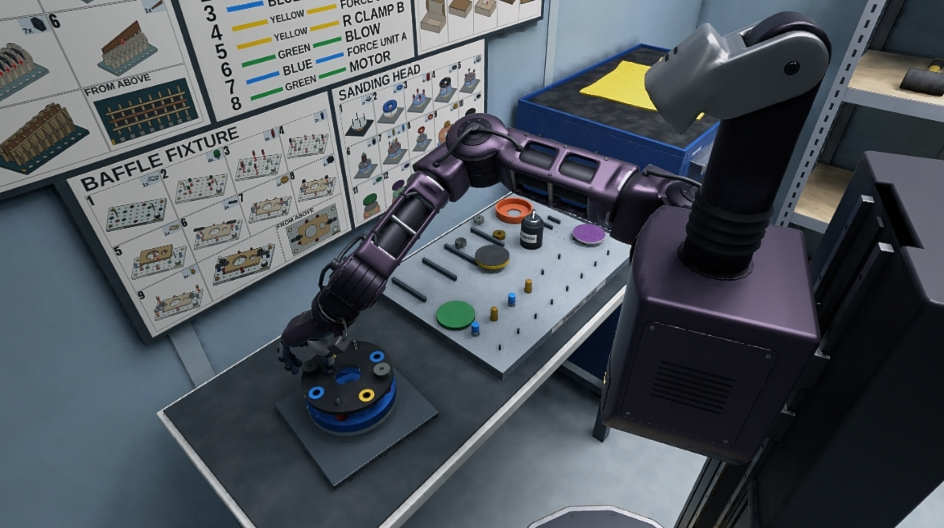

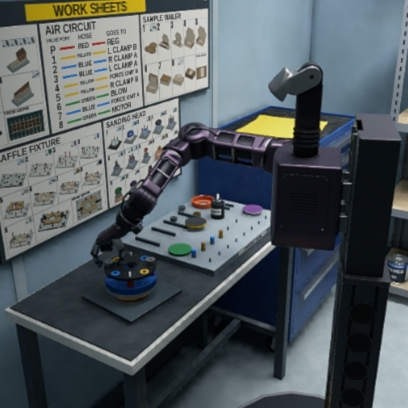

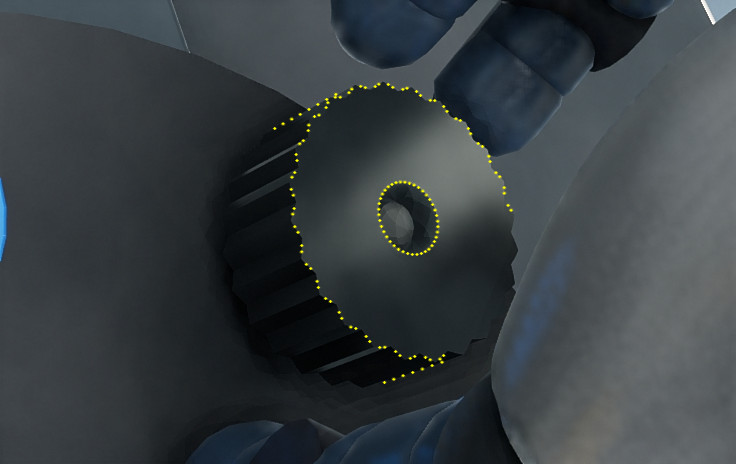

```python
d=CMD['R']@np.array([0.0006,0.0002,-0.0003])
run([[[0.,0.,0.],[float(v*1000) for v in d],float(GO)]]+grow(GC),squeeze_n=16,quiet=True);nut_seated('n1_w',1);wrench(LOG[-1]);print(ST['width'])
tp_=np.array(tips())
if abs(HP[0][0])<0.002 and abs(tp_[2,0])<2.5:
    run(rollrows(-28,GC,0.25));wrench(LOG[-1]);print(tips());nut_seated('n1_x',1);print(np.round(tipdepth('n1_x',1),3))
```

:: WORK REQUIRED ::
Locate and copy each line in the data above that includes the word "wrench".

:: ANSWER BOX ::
run([[[0.,0.,0.],[float(v*1000) for v in d],float(GO)]]+grow(GC),squeeze_n=16,quiet=True);nut_seated('n1_w',1);wrench(LOG[-1]);print(ST['width'])
    run(rollrows(-28,GC,0.25));wrench(LOG[-1]);print(tips());nut_seated('n1_x',1);print(np.round(tipdepth('n1_x',1),3))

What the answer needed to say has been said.